O conselho, que virou uma espécie de mantra na trajetória do ainda desconhecido Raphinha, veio de Clayton Padilha, um velho amigo da família que foi ao socorro do menino de nove anos que acabara de ser cortado de uma seleção mirim na base do Grêmio sob a alegação de ser "mirradinho". De lá para cá muita coisa aconteceu na vida desse habilidoso meia-atacante. Recentemente, ele ganhou os holofotes ao ser anunciado na lista de Tite na Seleção Brasileira para a disputa da rodada tripla das Eliminatórias para a Copa do Mundo de 2022. A convocação incluía os jogos contra Argentina (que acabou suspenso), Chile e Peru.
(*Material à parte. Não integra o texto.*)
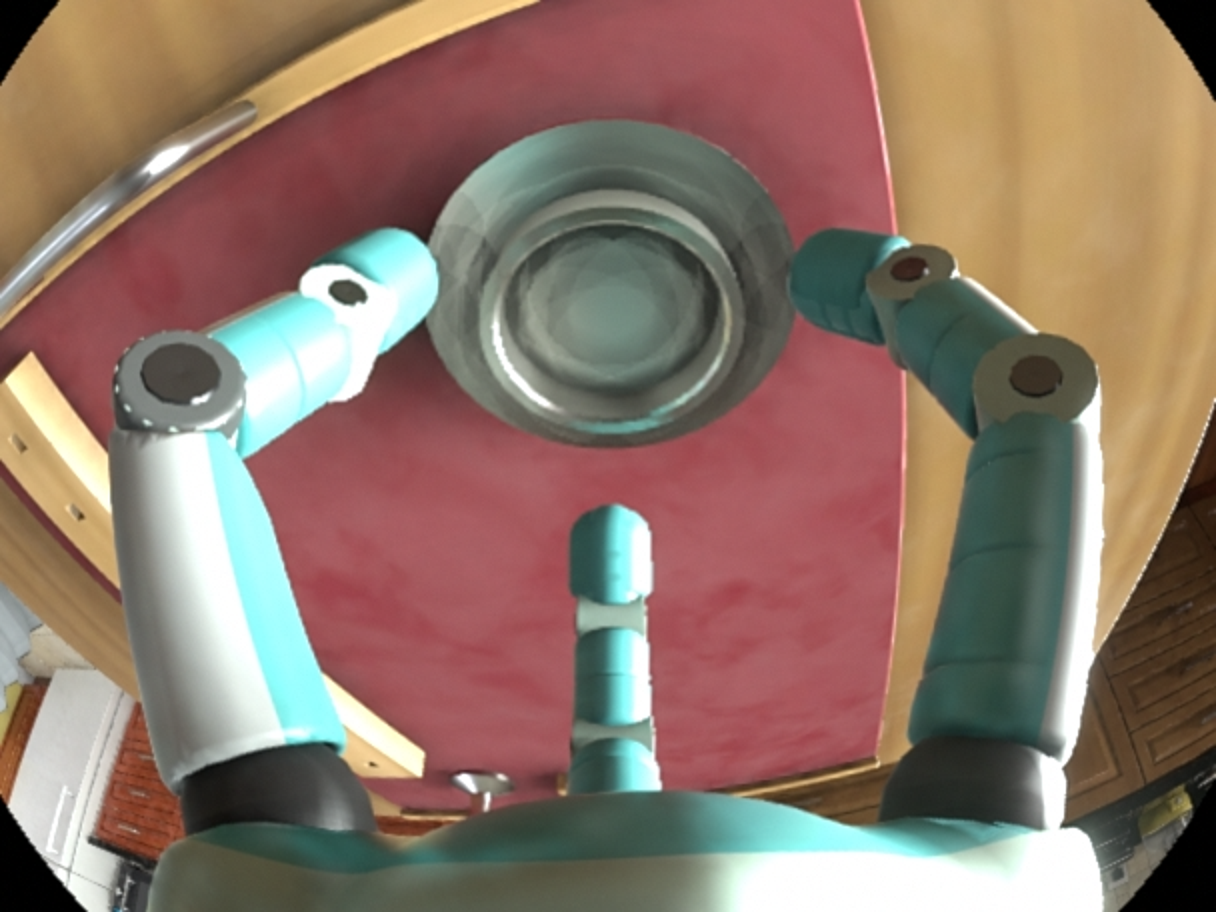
Raphinha, no entanto, viu o sonho de vestir a camisa amarela ser adiado. Como o Brasil constava na lista vermelha de países com alto risco de contágio do novo coronavírus, os clubes ingleses não liberaram os atletas brasileiros para defender a Seleção. Diante da nova oportunidade, ele espera, enfim, estar no grupo para os jogos contra a Venezuela, a Colômbia e o Uruguai.
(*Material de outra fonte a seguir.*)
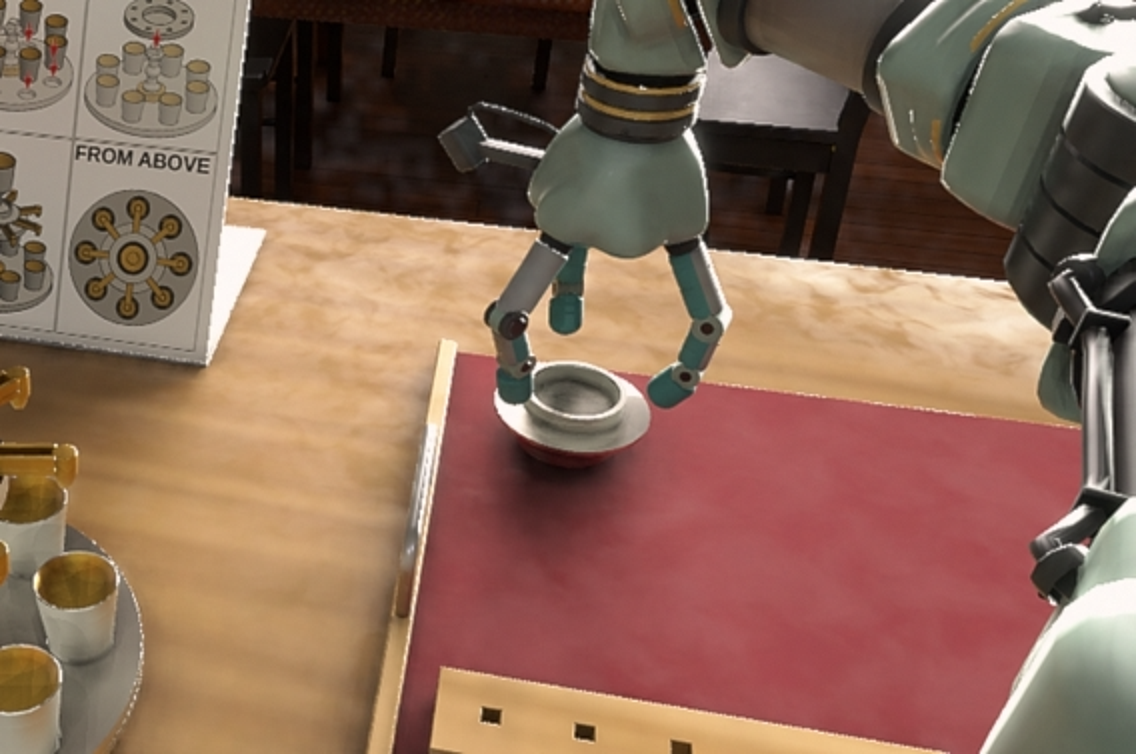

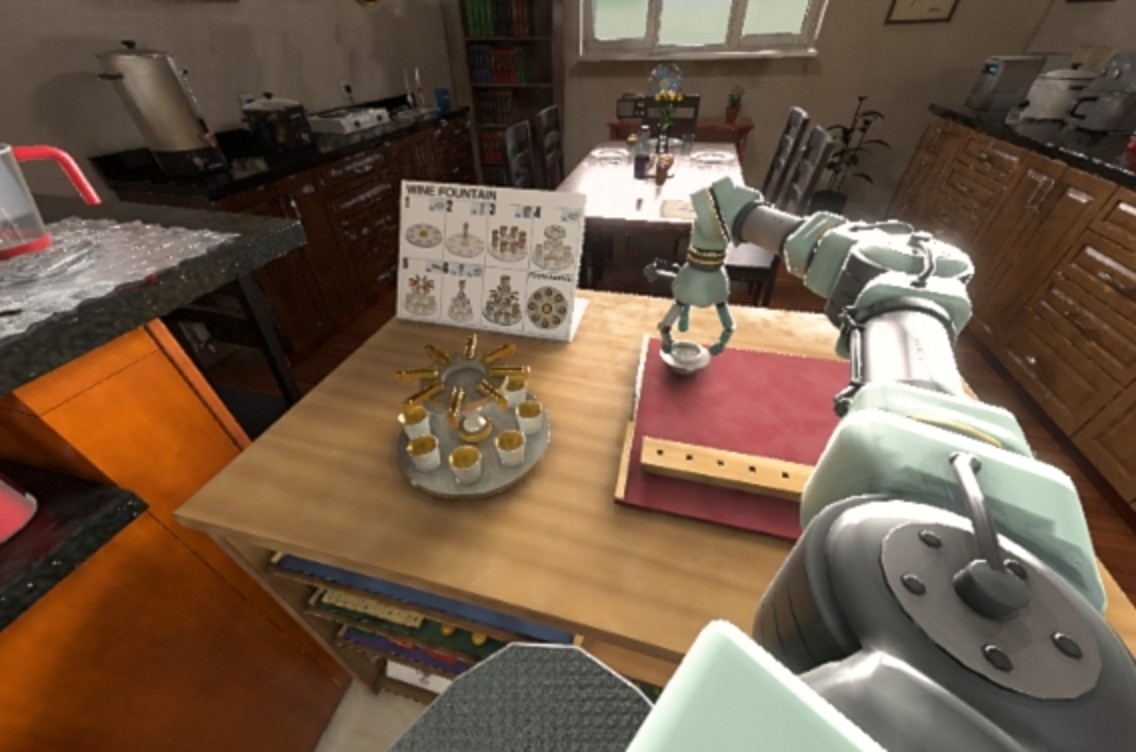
— Mais uma vez, tive a oportunidade de ser chamado e estou muito motivado. Espero que, desta vez, as coisas saiam da melhor forma possível e eu possa realizar o meu sonho de criança, que é vestir essa camisa e representar o meu País. Aproveito para agradecer às pessoas que, de alguma forma, me ajudaram ao longo dessa caminhada, e também aos meus familiares — comemorou Raphinha.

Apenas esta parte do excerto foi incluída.